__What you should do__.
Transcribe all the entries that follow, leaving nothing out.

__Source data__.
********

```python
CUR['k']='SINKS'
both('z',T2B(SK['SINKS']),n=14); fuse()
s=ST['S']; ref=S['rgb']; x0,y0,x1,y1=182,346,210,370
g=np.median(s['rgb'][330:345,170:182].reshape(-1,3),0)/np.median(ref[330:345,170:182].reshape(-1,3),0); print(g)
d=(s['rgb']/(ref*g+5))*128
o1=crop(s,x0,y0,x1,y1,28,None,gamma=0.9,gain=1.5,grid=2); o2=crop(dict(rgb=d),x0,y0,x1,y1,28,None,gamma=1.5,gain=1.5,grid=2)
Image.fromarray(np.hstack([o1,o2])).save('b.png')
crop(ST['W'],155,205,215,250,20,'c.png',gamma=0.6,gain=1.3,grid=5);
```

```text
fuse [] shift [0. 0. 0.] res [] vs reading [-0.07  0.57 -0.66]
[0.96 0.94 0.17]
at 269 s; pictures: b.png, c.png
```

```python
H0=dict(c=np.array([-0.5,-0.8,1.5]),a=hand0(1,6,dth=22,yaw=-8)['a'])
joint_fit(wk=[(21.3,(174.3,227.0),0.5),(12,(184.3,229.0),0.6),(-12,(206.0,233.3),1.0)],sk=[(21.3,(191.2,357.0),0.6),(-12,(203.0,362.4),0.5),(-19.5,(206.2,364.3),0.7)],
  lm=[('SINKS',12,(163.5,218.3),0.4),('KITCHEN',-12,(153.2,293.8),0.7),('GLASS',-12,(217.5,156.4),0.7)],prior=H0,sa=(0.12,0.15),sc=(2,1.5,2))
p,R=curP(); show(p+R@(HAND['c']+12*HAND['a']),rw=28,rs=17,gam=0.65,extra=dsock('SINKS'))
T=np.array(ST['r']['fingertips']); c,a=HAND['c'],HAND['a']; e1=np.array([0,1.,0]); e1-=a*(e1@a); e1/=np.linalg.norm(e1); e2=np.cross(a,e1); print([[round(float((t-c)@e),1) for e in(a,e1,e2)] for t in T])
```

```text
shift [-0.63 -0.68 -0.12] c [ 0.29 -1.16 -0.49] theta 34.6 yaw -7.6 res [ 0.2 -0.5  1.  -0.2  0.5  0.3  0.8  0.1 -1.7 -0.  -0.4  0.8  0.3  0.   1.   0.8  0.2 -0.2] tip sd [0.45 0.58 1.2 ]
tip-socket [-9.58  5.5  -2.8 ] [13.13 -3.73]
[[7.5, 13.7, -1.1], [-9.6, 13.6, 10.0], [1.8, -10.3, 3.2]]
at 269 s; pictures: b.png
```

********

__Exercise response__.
```python
CUR['k']='SINKS'
both('z',T2B(SK['SINKS']),n=14); fuse()
s=ST['S']; ref=S['rgb']; x0,y0,x1,y1=182,346,210,370
g=np.median(s['rgb'][330:345,170:182].reshape(-1,3),0)/np.median(ref[330:345,170:182].reshape(-1,3),0); print(g)
d=(s['rgb']/(ref*g+5))*128
o1=crop(s,x0,y0,x1,y1,28,None,gamma=0.9,gain=1.5,grid=2); o2=crop(dict(rgb=d),x0,y0,x1,y1,28,None,gamma=1.5,gain=1.5,grid=2)
Image.fromarray(np.hstack([o1,o2])).save('b.png')
crop(ST['W'],155,205,215,250,20,'c.png',gamma=0.6,gain=1.3,grid=5);
```

```text
fuse [] shift [0. 0. 0.] res [] vs reading [-0.07  0.57 -0.66]
[0.96 0.94 0.17]
at 269 s; pictures: b.png, c.png
```

```python
H0=dict(c=np.array([-0.5,-0.8,1.5]),a=hand0(1,6,dth=22,yaw=-8)['a'])
joint_fit(wk=[(21.3,(174.3,227.0),0.5),(12,(184.3,229.0),0.6),(-12,(206.0,233.3),1.0)],sk=[(21.3,(191.2,357.0),0.6),(-12,(203.0,362.4),0.5),(-19.5,(206.2,364.3),0.7)],
  lm=[('SINKS',12,(163.5,218.3),0.4),('KITCHEN',-12,(153.2,293.8),0.7),('GLASS',-12,(217.5,156.4),0.7)],prior=H0,sa=(0.12,0.15),sc=(2,1.5,2))
p,R=curP(); show(p+R@(HAND['c']+12*HAND['a']),rw=28,rs=17,gam=0.65,extra=dsock('SINKS'))
T=np.array(ST['r']['fingertips']); c,a=HAND['c'],HAND['a']; e1=np.array([0,1.,0]); e1-=a*(e1@a); e1/=np.linalg.norm(e1); e2=np.cross(a,e1); print([[round(float((t-c)@e),1) for e in(a,e1,e2)] for t in T])
```

```text
shift [-0.63 -0.68 -0.12] c [ 0.29 -1.16 -0.49] theta 34.6 yaw -7.6 res [ 0.2 -0.5  1.  -0.2  0.5  0.3  0.8  0.1 -1.7 -0.  -0.4  0.8  0.3  0.   1.   0.8  0.2 -0.2] tip sd [0.45 0.58 1.2 ]
tip-socket [-9.58  5.5  -2.8 ] [13.13 -3.73]
[[7.5, 13.7, -1.1], [-9.6, 13.6, 10.0], [1.8, -10.3, 3.2]]
at 269 s; pictures: b.png
```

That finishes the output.